Stanford EE364A Convex Optimization I Stephen Boyd I 2023 I Lecture 11

()

Binary Hypothesis Testing

The goal is to determine which of two distributions generated an observed sample.
A randomized detector is introduced as a policy for attributing observations to distributions.
Scalarizing the problem simplifies the solution.
Minimizing the total number of errors leads to a simple solution based on maximum likelihood.
Minimizing the maximum of false positive and false negative errors results in a non-deterministic detector.

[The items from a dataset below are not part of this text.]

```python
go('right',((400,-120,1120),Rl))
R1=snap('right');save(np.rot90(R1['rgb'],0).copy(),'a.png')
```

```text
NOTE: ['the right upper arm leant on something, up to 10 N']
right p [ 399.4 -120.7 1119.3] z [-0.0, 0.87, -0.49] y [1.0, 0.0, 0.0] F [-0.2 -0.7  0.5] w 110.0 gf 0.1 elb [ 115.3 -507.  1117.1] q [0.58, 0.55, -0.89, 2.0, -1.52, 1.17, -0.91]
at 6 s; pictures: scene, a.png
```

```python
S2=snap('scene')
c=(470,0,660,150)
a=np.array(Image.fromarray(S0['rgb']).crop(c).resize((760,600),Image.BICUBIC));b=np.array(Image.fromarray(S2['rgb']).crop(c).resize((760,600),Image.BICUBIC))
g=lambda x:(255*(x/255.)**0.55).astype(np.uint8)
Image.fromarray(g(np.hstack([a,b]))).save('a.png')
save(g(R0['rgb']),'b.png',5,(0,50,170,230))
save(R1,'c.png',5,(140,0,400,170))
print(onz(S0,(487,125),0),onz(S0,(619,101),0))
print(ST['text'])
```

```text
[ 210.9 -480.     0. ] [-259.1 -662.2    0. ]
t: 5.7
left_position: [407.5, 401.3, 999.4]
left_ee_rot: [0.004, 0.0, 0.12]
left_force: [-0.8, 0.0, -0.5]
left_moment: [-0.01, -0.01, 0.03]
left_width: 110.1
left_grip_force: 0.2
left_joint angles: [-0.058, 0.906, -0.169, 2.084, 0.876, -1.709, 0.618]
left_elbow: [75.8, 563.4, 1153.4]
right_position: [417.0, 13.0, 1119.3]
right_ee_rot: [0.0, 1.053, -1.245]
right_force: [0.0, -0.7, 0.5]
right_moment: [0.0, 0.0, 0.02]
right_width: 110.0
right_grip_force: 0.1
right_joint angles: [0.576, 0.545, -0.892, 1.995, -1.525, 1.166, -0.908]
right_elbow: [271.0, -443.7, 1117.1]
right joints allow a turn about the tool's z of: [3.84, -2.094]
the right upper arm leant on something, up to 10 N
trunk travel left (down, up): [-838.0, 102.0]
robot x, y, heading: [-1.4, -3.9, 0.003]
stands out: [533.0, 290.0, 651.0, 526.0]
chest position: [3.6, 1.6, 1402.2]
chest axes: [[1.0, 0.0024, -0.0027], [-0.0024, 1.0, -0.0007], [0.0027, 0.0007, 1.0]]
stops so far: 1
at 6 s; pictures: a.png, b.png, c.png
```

The concept of experiment design involves linear measurements and a measurement vector.
The measurements are normalized to have the same standard deviation.
The goal is to choose the best subset of experiments to obtain the best estimate of a parameter.
The optimality criterion is based on the size of the confidence ellipsoid.
A simple experiment design method is to choose the experiment with the highest signal-to-noise ratio.
The Gaussian model allows for the experiment design problem to be formulated as an integer programming problem.
A relaxation technique for solving experiment design problems is introduced.
The speaker suggests using a probabilistic approach to determine which experiment to perform.
The rounded solution may not minimize the confidence ellipsoid volume but is close to the optimal solution.
The assumption of M (the number of experiments) being much larger than P (the number of options) is made.
The speaker introduces the concept of D-optimal experiment design.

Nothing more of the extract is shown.